I’m a 23 year old heterosexual man, I have a lot of gay friends and I’m not bothered by it at all. I’m open minded and all, but a lot of my gay friends hit on me. Now I’m not homophobic or anything, but they know I’m straight. So why do they keep pushing the envelope?
--Straight but not Narrow
Good for you, SBNN, for having gay friends. I’m glad that your gay friends’ collective faggotry doesn’t “bother” you, and you are able to maintain close-but-not-too-close friendships with those of the queer clan. I don’t mean to pick on you, SBNN, I’m sure you are sincere in liking your gay friends as friends, and your feelings of discomfort in constantly being made an object of desire or focus of scopophilic gaze are indeed significant. But the number of times that you qualify yourself as straight leads me to believe there is still a bit of residual homophobia somewhere in that psyche. Judging by the fact that you read my column suggests that you at least are comfortable enough with issues of queerness that you aren’t actively repulsed by queerness.
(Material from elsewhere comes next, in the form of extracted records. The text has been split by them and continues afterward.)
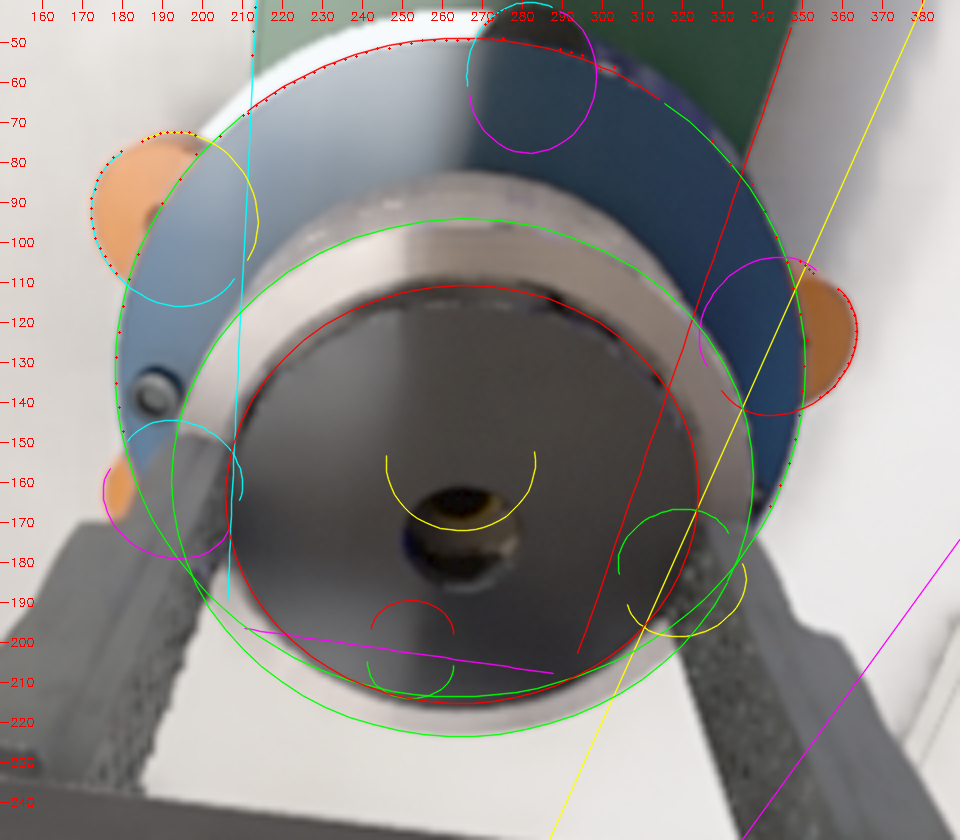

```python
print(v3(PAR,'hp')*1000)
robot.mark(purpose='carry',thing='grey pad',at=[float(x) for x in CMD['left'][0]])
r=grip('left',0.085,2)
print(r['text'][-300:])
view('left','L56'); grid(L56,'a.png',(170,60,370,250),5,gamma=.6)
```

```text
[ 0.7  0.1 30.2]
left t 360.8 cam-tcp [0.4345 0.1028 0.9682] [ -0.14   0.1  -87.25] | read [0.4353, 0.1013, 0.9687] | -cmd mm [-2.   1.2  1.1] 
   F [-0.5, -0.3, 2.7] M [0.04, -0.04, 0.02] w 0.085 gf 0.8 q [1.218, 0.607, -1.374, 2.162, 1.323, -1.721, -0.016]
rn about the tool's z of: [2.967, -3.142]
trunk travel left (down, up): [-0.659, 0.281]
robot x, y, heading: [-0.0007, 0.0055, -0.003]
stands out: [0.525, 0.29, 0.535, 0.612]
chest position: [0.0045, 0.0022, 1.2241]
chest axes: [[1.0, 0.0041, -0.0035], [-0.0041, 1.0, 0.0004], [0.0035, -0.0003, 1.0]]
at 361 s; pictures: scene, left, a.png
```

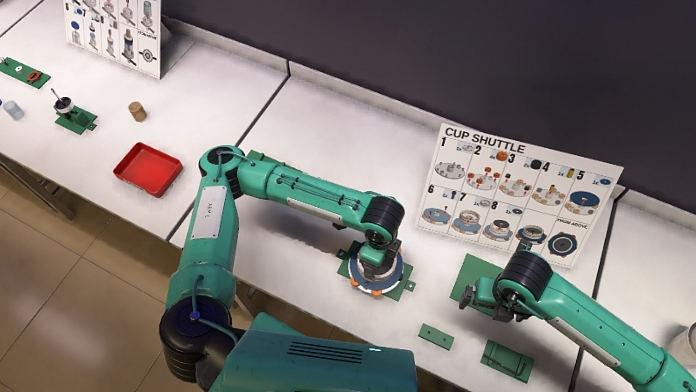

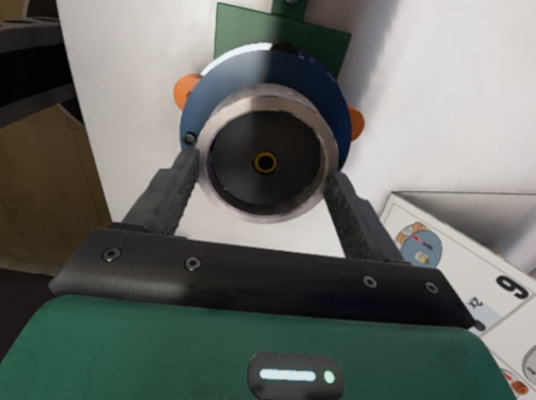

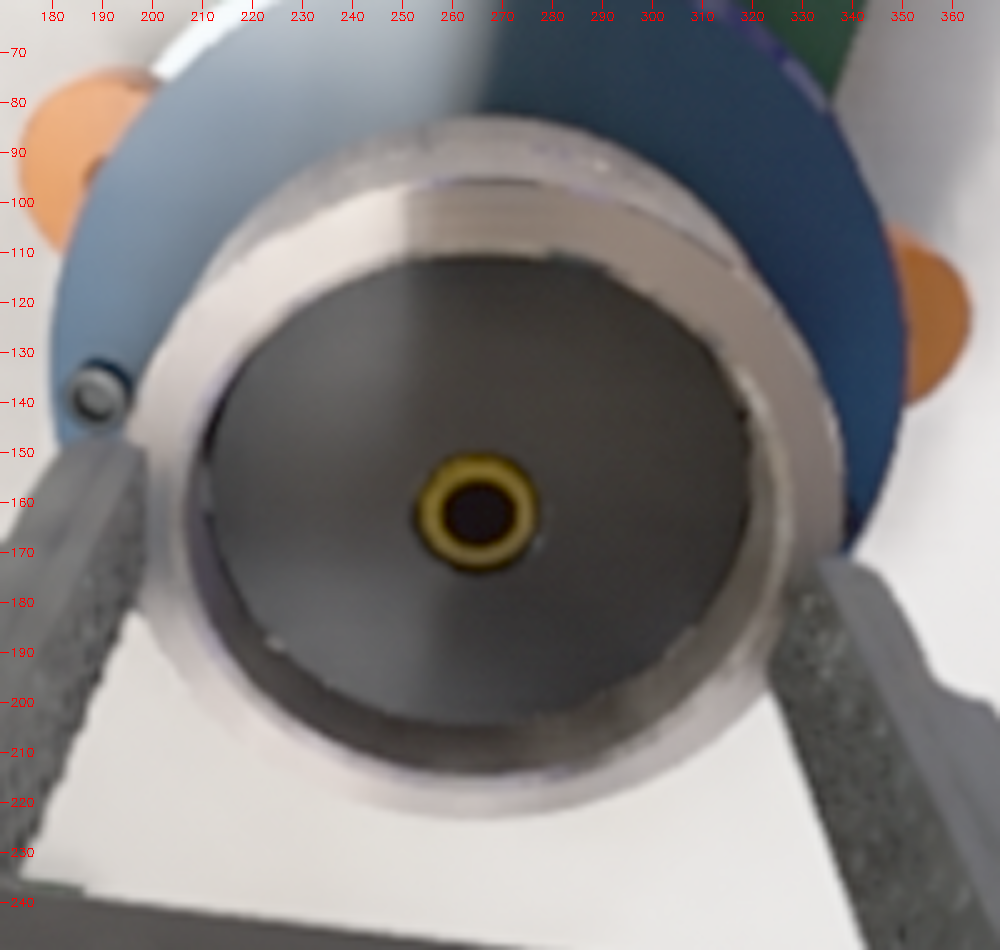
Obviously, it’s not a malicious kind of homophobia that leads people to act violently, but I’m willing to bet that while you may enjoy the company of fabulous men, you’re a little afraid of being fabulous yourself.
To answer your question on why your friends continue to hit on you, despite the fact that they know you’re straight: there are a few assumptions that we have to re-examine. They may not know you’re straight. Yes, you may have a girlfriend, or female dating/sex partners. Yes, you may do “straight” butch things. You may have mentioned previous heterosexual relationships to secure your identity and readability as a heterosexual man. However, gay men have a terrible tendency to believe that everyone is a little bit queer. Also, the same way in which straight guys will push their buddies’ buttons by calling them by a deprecating nickname or likening them to female genitalia; your gay friends may hit on you just to watch you squirm. I don’t know your friends, but it’s entirely possible that it’s all in good fun. It may be a good idea to notice how your gay friends interact with each other. Oftentimes, affected sexual interest and hyperbolic come-ons are normal interaction between groups of friends.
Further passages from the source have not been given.